Responsive Ad Slot


Buhay Pinay




Philippine News

Join us at Facebook!

Peso sinks to P54.13 to US$1; lowest since Dec 2005

13 September 2018

By The SUN
The peso exchange rate at today's close of trading was at P54.13 to US$1, or P6.88 to HK$1

THE Philippine peso breached the P54:$1 (HK$1:P6.88) level today, Wednesday, falling 19 centavos weaker than the previous day’s close at P53.94. 

The foreign exchange trading opened at P53.90:$1 and fell to P54.14 during the day. It closed at P54.13 per dollar, its lowest since the P54.15:$1 finish on December 2, 2005.

Shares at the Philippine stock market also continued sliding down as the Philippine peso posted its lowest finish against the greenback in 13 years, alongside escalating trade tensions between the United States and China.
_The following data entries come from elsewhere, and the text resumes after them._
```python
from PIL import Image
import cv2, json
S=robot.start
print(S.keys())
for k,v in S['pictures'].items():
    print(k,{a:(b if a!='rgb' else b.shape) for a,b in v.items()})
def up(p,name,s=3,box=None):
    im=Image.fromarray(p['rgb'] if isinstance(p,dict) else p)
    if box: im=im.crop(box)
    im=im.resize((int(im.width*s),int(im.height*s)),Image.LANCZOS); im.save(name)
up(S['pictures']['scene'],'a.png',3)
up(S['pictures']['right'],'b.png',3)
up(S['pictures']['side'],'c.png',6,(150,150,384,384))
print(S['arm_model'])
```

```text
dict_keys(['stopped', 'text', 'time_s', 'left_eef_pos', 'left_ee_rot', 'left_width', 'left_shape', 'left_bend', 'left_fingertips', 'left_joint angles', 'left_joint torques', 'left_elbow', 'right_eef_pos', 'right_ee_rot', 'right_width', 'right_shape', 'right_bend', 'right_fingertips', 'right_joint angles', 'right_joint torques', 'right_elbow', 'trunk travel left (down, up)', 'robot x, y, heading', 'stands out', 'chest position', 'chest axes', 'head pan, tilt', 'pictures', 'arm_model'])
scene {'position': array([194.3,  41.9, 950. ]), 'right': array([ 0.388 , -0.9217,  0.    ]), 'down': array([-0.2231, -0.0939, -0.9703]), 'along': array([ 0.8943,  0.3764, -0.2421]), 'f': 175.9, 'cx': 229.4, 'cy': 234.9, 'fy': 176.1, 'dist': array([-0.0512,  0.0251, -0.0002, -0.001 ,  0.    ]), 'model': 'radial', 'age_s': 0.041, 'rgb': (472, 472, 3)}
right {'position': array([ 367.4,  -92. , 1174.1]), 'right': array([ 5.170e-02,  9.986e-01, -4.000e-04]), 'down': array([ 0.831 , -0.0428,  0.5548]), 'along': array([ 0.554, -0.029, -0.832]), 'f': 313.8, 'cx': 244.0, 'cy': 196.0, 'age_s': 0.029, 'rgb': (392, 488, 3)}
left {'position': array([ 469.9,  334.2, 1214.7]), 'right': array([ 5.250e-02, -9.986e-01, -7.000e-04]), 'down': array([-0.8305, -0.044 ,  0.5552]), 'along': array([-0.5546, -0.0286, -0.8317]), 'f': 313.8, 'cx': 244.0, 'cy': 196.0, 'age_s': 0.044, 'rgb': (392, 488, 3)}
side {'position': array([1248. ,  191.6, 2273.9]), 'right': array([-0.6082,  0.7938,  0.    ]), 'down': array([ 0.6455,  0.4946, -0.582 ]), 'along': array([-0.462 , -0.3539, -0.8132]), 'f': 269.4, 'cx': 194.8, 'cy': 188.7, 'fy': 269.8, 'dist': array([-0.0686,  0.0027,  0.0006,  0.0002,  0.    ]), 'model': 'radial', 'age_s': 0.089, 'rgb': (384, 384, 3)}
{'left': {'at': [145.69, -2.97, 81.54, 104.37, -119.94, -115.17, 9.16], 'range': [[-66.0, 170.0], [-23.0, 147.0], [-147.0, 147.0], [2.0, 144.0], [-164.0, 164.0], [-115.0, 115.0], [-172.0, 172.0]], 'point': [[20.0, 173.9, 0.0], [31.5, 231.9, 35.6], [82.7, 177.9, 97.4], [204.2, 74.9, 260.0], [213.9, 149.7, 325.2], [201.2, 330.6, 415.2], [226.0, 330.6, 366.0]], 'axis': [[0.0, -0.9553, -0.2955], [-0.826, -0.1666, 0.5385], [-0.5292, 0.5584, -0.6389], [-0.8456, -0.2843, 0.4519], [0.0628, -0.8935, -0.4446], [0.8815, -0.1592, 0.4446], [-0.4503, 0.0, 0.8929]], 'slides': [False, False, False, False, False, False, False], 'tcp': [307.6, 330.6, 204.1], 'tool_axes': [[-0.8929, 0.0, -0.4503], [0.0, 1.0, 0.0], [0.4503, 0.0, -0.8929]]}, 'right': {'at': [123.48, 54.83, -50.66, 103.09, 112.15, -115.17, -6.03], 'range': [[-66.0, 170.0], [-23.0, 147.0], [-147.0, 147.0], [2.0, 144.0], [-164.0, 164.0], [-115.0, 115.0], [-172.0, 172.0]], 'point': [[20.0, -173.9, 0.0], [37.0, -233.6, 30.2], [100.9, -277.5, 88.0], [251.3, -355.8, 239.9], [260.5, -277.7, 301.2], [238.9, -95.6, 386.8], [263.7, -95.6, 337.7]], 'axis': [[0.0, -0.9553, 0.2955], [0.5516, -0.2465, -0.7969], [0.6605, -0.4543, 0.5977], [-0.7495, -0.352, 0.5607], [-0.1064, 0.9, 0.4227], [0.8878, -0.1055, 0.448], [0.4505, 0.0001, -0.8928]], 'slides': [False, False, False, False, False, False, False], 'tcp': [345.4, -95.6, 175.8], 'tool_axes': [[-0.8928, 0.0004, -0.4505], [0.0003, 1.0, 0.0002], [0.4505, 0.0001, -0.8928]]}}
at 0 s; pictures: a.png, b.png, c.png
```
The 30-company Philippine Stock Exchange index (PSEi) dropped 0.91 percent or 68.81 points to 7,449.20, marking its sixth straight day of decline. The broader all-shares index also went down 0.43 percent or 20.12 points to 4,577.16.

“The peso breaking out of its psychological 54 resistance level (i.e. peso depreciation) to make an intraday high of 54.153 may have had a hand in today’s weakness,” Papa Securities Corp. trader Gabriel Jose F. Perez said.

ING Bank Manila senior economist Joey Cuyegkeng observed that demand for the US dollar remained strong amid the peak season for imports in September to October.

“The widening trade deficit due to a weak export performance and sustained strong imports also contributes to the weak market sentiment on PHP (Philippine peso),” he said.

The government had reported that the country’s trade deficit widened significantly to $3.546 billion in July, expanding the year-to-date tally to $22.490 billion.
Imports totaled $61.234 billion during the seven-month period, surpassing $38.744 billion in exports.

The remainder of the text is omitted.